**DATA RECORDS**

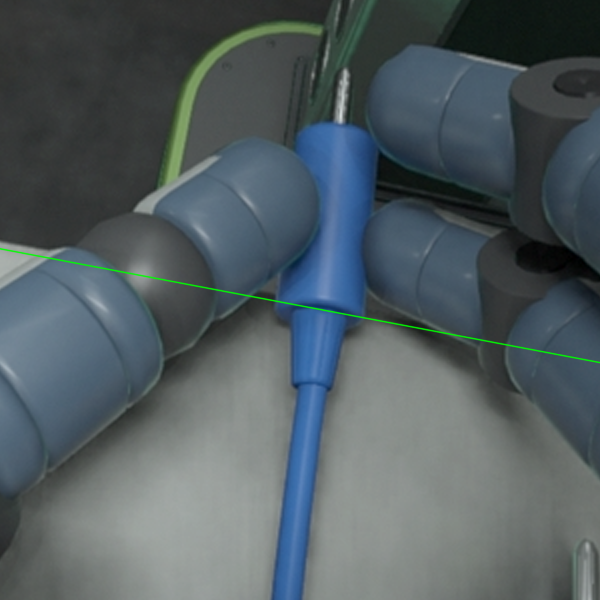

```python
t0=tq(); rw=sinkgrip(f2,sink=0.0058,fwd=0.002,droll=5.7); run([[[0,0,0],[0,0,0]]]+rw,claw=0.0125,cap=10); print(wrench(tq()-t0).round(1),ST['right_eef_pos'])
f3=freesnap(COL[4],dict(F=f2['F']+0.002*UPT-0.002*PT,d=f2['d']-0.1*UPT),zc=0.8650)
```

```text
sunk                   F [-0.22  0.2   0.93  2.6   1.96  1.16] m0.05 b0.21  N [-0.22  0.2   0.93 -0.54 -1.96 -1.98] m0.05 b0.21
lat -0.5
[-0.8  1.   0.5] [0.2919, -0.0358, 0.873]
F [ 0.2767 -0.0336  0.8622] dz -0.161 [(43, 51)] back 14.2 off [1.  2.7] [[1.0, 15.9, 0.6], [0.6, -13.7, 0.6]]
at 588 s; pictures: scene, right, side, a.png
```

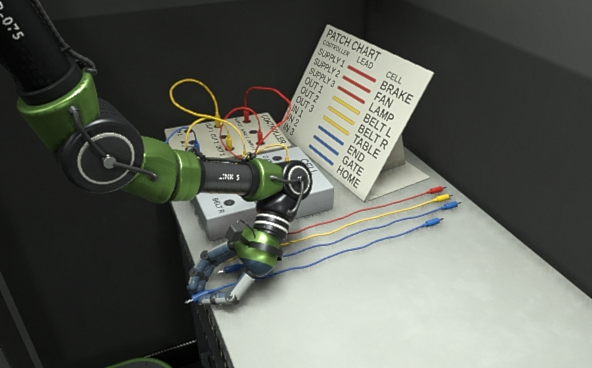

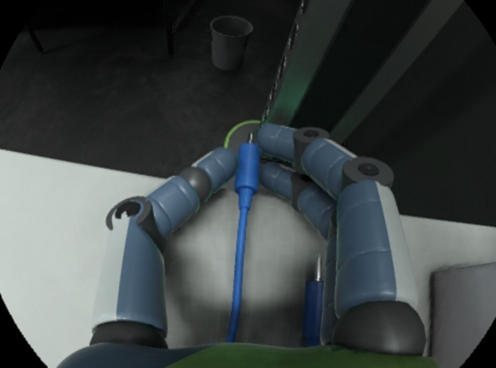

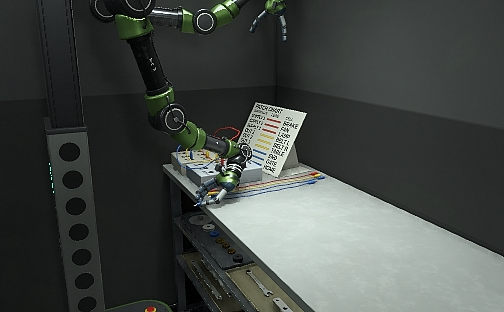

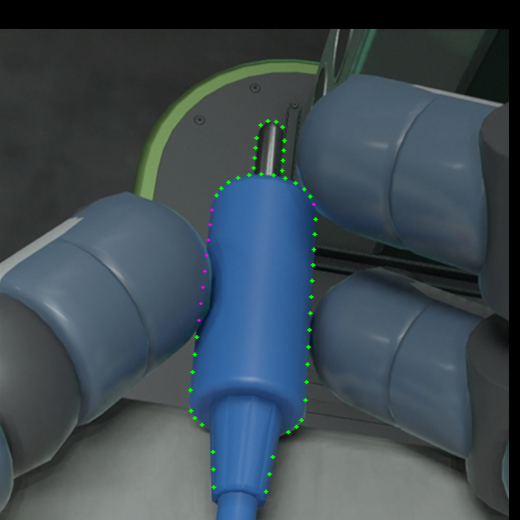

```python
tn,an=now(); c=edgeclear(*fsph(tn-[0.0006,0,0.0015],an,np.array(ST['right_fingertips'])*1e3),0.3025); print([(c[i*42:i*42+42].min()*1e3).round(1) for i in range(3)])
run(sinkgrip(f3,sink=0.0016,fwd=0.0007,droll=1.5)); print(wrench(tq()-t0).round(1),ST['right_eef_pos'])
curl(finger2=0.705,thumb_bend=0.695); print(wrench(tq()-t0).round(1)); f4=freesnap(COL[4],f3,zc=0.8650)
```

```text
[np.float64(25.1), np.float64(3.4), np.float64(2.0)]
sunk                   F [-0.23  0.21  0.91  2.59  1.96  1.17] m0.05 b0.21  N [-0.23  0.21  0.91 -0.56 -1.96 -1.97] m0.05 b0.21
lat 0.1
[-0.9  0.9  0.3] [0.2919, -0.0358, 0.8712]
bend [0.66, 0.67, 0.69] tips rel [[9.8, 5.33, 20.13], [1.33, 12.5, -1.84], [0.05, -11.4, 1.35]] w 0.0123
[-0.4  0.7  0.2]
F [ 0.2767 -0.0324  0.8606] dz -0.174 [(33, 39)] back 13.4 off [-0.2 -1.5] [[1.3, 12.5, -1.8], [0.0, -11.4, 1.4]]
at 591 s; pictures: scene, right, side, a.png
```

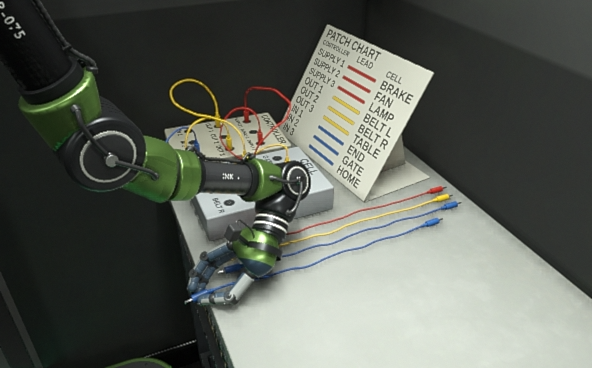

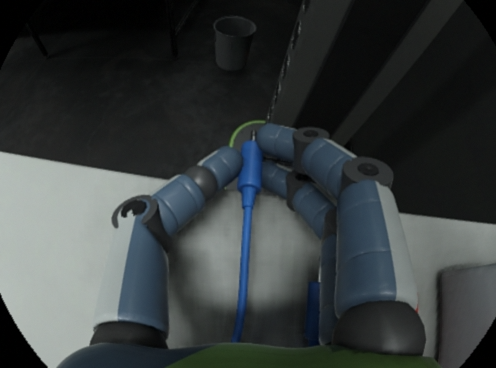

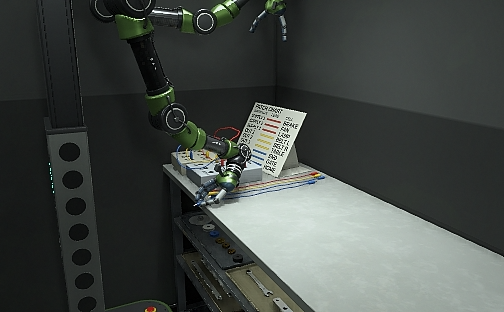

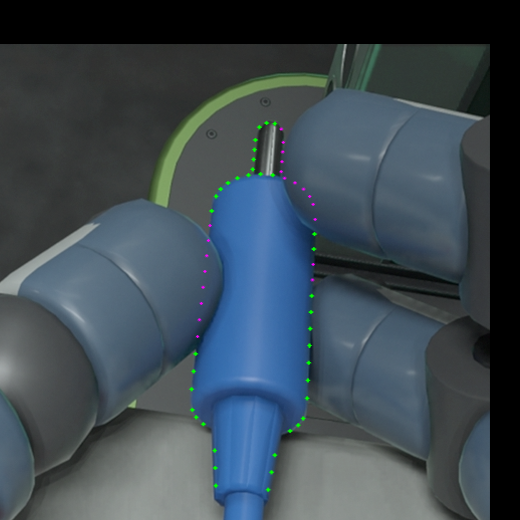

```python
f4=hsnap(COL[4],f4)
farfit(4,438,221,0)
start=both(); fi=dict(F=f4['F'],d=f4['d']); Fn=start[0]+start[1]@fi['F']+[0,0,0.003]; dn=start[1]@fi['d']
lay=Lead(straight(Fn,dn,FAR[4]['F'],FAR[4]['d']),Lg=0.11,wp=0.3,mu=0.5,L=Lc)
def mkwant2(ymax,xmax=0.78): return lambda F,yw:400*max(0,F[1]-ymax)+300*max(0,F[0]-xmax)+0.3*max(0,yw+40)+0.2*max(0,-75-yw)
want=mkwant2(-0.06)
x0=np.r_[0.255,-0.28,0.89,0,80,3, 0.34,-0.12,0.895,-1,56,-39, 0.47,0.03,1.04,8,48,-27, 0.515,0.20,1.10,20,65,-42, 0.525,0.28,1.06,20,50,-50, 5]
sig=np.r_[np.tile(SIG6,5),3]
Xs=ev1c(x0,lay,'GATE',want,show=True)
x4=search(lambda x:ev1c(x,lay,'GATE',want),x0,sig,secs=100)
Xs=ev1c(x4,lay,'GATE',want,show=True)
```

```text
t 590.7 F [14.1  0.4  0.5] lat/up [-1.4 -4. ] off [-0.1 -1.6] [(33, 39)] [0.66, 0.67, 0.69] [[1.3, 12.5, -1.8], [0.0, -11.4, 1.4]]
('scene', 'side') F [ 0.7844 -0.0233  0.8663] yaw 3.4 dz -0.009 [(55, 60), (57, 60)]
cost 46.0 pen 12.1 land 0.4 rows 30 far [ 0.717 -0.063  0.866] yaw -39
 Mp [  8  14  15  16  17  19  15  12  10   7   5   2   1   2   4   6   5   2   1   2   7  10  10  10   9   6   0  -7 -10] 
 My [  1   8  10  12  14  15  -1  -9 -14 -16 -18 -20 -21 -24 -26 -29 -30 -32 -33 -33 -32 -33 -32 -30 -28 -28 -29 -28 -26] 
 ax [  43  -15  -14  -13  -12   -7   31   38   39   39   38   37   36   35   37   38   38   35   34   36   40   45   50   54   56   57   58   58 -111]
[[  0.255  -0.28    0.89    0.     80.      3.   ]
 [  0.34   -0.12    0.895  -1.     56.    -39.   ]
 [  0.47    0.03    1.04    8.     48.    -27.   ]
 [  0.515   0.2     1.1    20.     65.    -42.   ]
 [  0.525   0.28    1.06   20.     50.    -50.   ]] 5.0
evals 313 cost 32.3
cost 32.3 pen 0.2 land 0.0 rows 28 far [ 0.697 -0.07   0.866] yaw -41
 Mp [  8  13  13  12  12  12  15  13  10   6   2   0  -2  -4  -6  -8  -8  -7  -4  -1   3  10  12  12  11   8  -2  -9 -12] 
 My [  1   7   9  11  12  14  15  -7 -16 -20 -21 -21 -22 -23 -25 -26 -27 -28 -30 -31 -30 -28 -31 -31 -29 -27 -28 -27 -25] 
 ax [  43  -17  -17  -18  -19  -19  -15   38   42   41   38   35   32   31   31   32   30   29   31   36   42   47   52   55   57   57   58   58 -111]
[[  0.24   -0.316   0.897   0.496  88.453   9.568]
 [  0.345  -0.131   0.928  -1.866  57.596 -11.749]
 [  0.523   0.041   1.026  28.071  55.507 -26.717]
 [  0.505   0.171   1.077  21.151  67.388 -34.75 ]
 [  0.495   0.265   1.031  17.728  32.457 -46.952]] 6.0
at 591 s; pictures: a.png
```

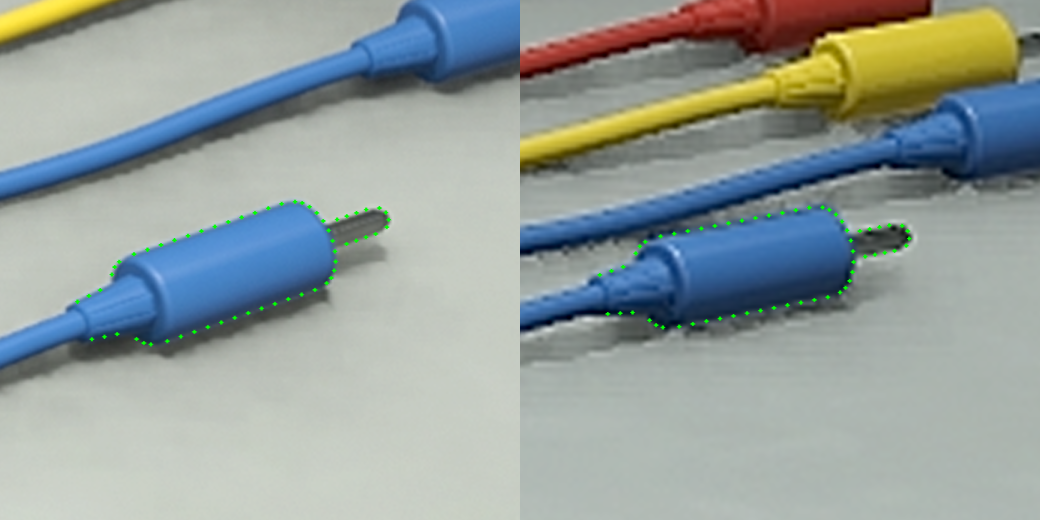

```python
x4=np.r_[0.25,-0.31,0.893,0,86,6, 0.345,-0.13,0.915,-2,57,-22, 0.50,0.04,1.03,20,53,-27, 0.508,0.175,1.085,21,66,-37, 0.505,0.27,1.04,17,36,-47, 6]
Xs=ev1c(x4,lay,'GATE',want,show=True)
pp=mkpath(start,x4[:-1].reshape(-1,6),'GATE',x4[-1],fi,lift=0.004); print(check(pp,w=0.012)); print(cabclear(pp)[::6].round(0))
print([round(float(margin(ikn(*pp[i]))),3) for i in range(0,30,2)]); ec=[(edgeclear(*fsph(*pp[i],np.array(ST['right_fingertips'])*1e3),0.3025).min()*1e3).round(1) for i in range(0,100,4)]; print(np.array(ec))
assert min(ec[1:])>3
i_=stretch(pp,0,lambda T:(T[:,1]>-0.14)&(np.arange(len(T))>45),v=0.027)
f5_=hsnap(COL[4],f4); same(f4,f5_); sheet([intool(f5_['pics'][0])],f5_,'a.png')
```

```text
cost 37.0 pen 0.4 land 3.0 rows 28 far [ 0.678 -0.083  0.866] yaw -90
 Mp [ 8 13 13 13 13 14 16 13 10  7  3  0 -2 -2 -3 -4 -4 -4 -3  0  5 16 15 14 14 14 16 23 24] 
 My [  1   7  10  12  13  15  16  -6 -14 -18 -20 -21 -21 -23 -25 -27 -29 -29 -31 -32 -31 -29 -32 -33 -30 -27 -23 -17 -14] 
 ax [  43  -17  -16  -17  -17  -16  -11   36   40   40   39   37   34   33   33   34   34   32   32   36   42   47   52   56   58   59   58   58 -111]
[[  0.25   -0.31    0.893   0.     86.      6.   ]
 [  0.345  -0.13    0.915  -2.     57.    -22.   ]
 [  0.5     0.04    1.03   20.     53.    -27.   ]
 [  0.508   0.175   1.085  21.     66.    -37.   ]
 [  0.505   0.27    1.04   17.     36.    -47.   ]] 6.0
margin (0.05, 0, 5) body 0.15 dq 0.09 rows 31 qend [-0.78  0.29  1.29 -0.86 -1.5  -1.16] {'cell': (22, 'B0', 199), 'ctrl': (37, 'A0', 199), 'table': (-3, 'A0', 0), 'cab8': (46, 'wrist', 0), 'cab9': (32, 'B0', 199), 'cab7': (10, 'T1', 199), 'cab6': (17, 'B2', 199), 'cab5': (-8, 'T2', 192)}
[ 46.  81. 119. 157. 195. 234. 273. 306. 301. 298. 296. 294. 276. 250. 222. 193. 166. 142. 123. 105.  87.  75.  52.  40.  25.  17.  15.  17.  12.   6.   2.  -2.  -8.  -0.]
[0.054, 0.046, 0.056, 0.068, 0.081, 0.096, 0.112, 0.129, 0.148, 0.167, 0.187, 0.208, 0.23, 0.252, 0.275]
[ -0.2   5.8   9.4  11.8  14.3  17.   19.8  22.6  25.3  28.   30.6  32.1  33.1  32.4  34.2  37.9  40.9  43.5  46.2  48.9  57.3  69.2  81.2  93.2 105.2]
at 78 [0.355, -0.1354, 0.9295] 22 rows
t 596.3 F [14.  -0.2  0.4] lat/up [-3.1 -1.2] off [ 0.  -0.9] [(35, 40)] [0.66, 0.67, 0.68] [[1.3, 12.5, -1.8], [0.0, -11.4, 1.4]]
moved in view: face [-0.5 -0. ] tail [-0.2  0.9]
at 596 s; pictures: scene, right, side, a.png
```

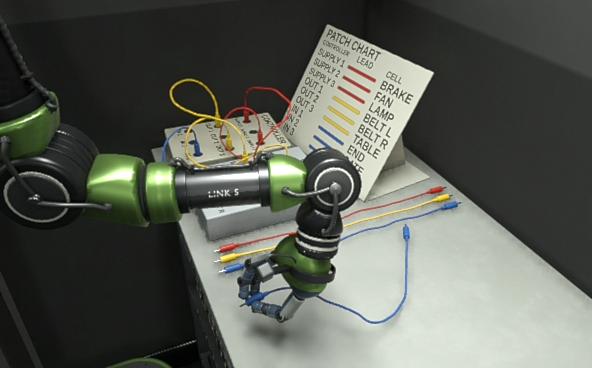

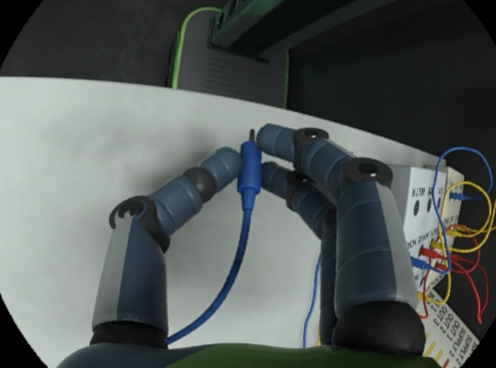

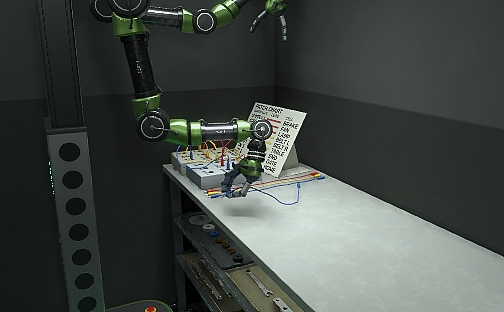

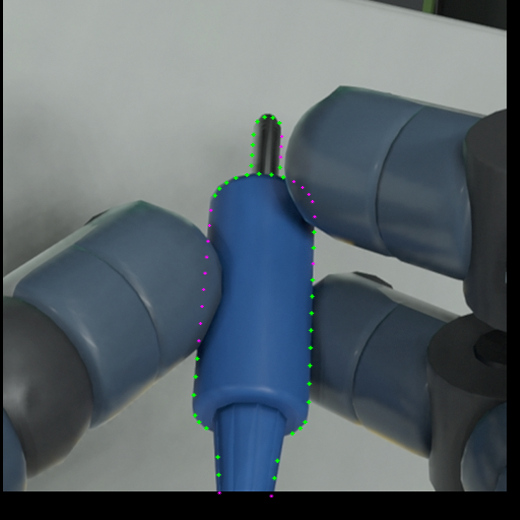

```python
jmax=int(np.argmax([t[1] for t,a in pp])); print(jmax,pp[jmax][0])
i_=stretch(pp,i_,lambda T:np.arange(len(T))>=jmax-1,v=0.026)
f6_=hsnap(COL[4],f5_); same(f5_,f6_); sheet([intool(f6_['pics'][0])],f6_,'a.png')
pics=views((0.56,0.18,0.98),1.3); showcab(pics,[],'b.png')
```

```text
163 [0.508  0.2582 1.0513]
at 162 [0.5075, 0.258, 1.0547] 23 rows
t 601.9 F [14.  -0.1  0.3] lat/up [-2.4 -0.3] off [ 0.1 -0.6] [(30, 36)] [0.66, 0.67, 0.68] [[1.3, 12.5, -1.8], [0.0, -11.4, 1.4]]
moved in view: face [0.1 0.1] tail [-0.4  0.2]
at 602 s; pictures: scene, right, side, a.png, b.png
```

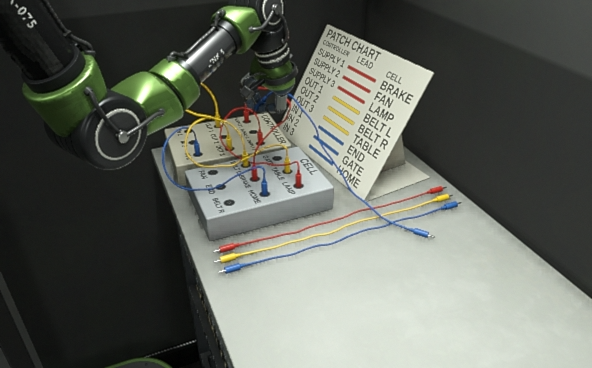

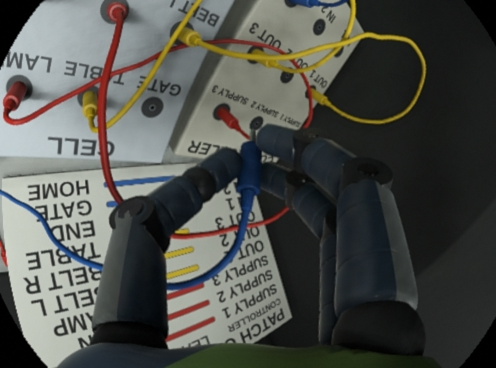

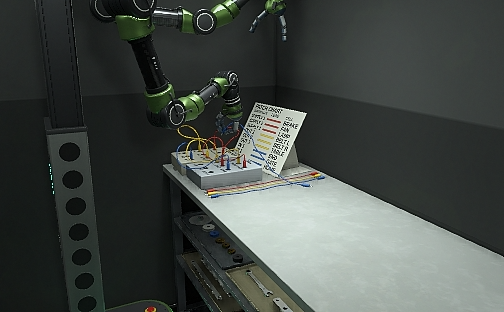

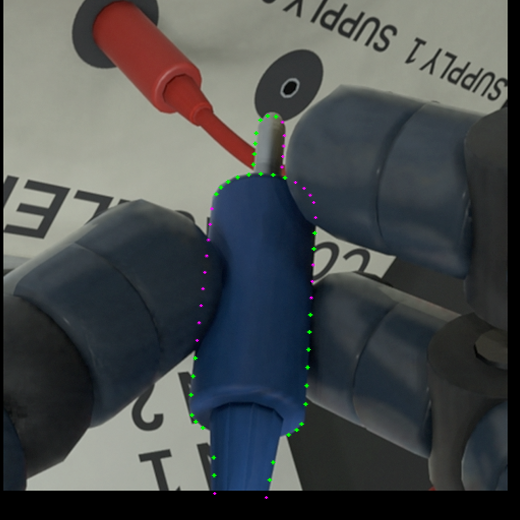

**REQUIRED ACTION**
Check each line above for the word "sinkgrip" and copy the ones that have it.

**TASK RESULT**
t0=tq(); rw=sinkgrip(f2,sink=0.0058,fwd=0.002,droll=5.7); run([[[0,0,0],[0,0,0]]]+rw,claw=0.0125,cap=10); print(wrench(tq()-t0).round(1),ST['right_eef_pos'])
run(sinkgrip(f3,sink=0.0016,fwd=0.0007,droll=1.5)); print(wrench(tq()-t0).round(1),ST['right_eef_pos'])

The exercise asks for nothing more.